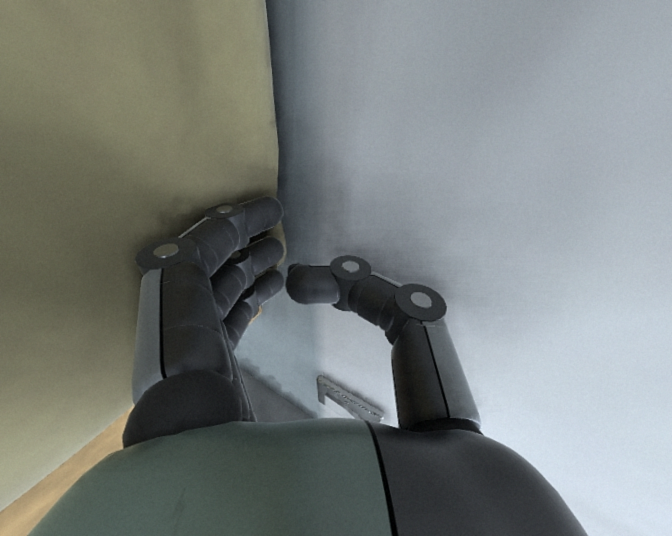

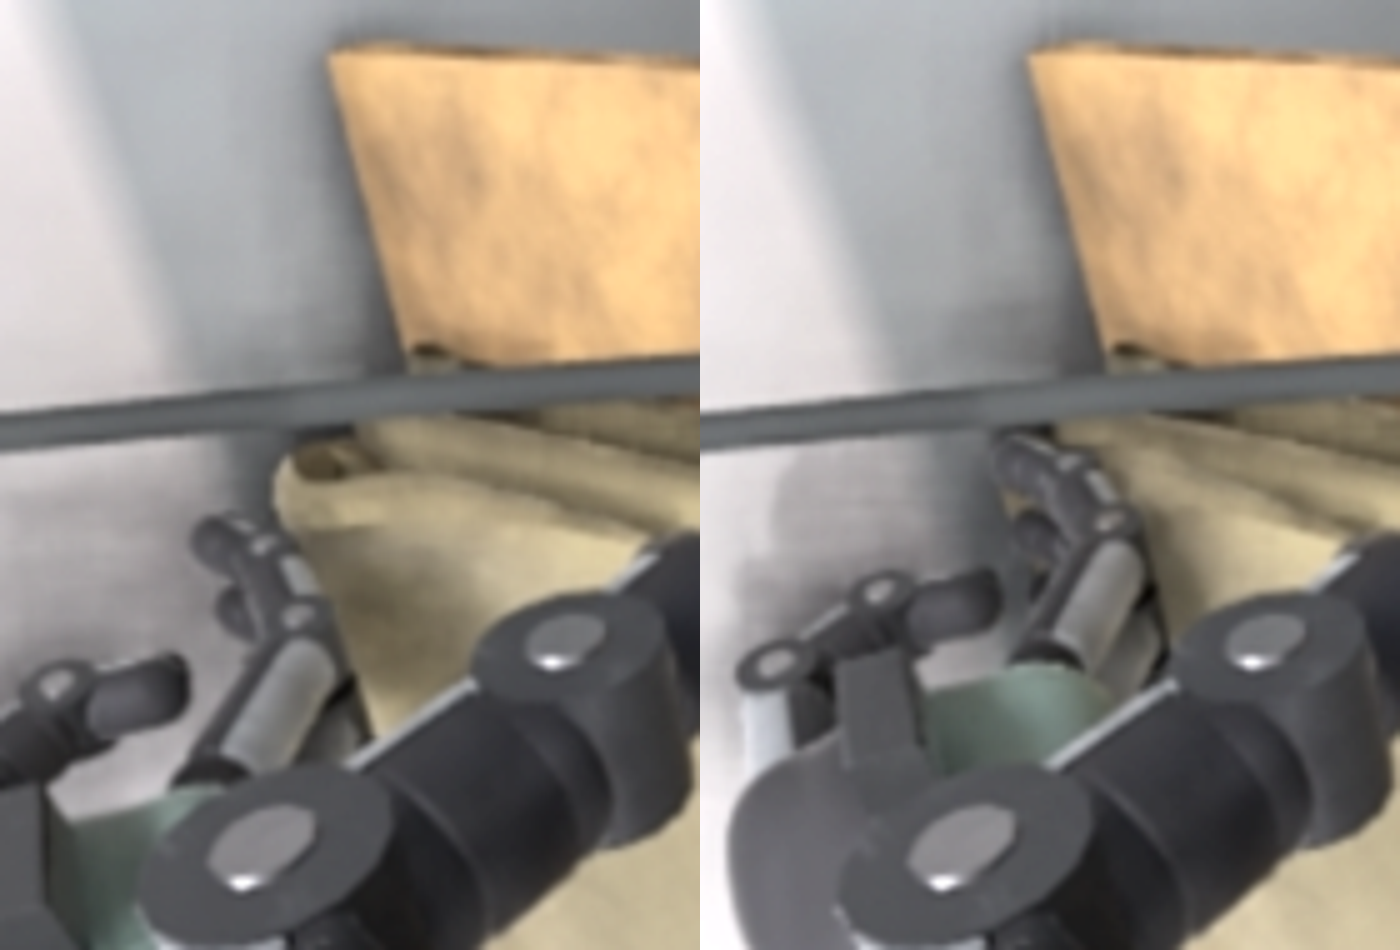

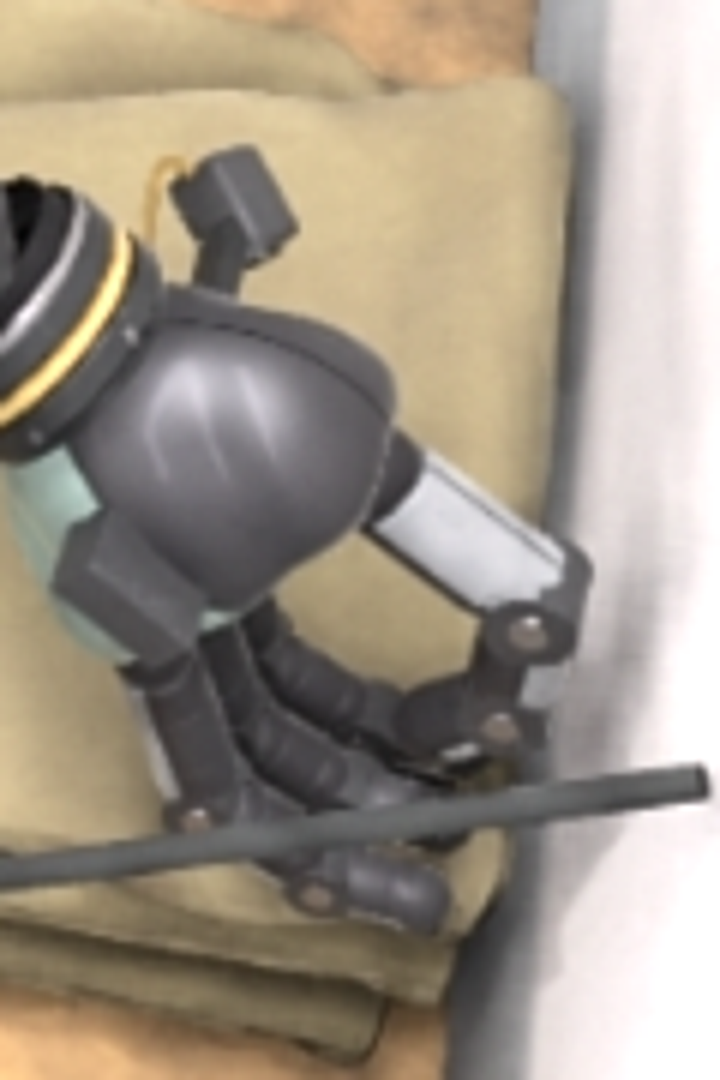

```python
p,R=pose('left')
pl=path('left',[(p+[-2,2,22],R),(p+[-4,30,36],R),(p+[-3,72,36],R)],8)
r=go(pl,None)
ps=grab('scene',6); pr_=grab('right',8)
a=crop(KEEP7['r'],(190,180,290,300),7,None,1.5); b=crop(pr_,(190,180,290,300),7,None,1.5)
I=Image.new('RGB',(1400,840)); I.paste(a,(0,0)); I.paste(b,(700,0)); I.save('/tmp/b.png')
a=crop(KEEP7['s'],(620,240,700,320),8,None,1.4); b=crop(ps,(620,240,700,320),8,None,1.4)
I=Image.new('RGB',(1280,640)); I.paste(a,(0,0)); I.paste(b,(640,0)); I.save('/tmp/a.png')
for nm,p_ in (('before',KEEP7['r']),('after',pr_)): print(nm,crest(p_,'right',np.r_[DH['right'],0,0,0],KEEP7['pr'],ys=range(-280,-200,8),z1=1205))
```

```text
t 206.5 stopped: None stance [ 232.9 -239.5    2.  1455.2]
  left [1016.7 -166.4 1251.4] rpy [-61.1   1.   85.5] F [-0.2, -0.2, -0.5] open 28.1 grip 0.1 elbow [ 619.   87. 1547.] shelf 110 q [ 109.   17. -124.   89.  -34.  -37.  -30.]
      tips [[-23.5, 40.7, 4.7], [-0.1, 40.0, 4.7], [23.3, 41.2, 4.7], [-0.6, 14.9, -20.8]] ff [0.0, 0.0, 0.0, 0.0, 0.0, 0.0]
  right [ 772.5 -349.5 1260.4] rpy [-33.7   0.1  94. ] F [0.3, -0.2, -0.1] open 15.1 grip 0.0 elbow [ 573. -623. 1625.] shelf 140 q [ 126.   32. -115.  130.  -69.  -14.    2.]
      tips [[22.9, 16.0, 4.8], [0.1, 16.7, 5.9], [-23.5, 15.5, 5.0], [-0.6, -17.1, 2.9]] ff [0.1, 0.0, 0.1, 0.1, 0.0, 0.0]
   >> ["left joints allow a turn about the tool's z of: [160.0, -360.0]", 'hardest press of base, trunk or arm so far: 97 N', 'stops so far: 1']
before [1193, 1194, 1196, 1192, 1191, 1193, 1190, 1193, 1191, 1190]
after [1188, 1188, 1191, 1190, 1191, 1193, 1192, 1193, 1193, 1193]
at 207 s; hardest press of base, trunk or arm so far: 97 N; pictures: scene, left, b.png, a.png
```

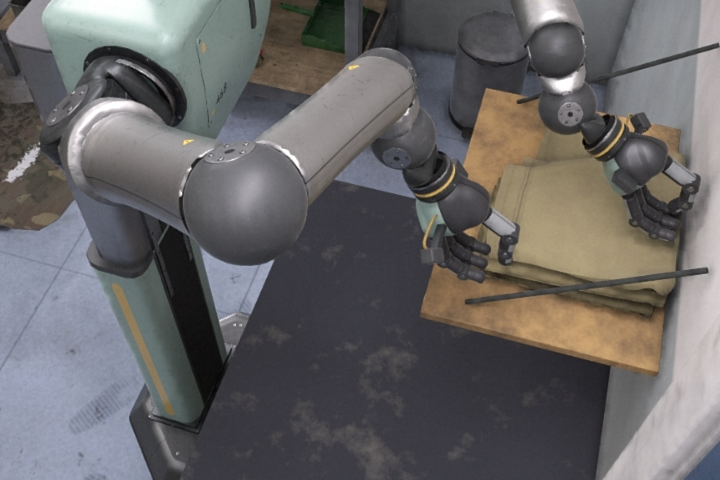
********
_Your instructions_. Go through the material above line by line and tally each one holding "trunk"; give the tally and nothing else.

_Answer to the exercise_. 2